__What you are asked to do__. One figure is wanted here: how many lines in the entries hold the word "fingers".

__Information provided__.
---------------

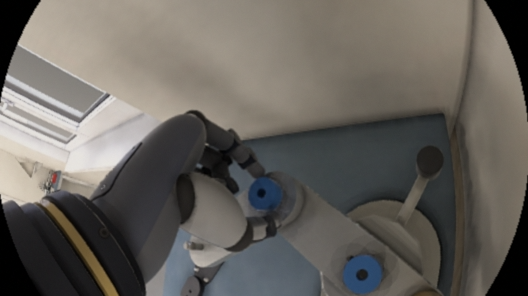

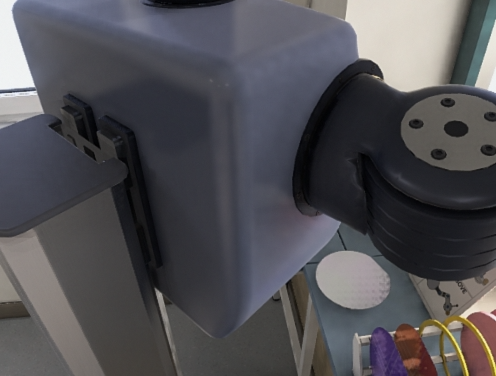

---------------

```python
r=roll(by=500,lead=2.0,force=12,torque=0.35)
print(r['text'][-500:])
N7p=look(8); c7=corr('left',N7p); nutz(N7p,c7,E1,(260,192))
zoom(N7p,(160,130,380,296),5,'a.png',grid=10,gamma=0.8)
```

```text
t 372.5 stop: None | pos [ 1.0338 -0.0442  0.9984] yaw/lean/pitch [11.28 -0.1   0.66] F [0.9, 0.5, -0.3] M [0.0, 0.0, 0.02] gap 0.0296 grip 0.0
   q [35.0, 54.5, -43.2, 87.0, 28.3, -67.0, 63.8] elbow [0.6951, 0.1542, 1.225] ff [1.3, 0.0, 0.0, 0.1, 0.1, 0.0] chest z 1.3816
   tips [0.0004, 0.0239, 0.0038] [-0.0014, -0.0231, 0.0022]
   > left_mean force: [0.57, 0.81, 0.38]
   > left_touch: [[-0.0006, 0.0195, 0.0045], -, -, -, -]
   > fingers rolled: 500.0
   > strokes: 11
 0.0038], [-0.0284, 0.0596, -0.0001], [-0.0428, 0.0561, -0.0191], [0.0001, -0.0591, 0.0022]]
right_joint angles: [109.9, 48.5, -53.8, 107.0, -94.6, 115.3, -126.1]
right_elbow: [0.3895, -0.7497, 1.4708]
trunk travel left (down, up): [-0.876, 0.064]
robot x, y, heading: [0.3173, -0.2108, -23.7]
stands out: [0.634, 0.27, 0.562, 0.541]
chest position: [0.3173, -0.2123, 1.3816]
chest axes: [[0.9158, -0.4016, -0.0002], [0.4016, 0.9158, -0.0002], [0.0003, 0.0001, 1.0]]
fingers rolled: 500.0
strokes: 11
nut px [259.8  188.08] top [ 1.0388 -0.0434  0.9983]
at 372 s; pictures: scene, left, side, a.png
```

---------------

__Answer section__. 2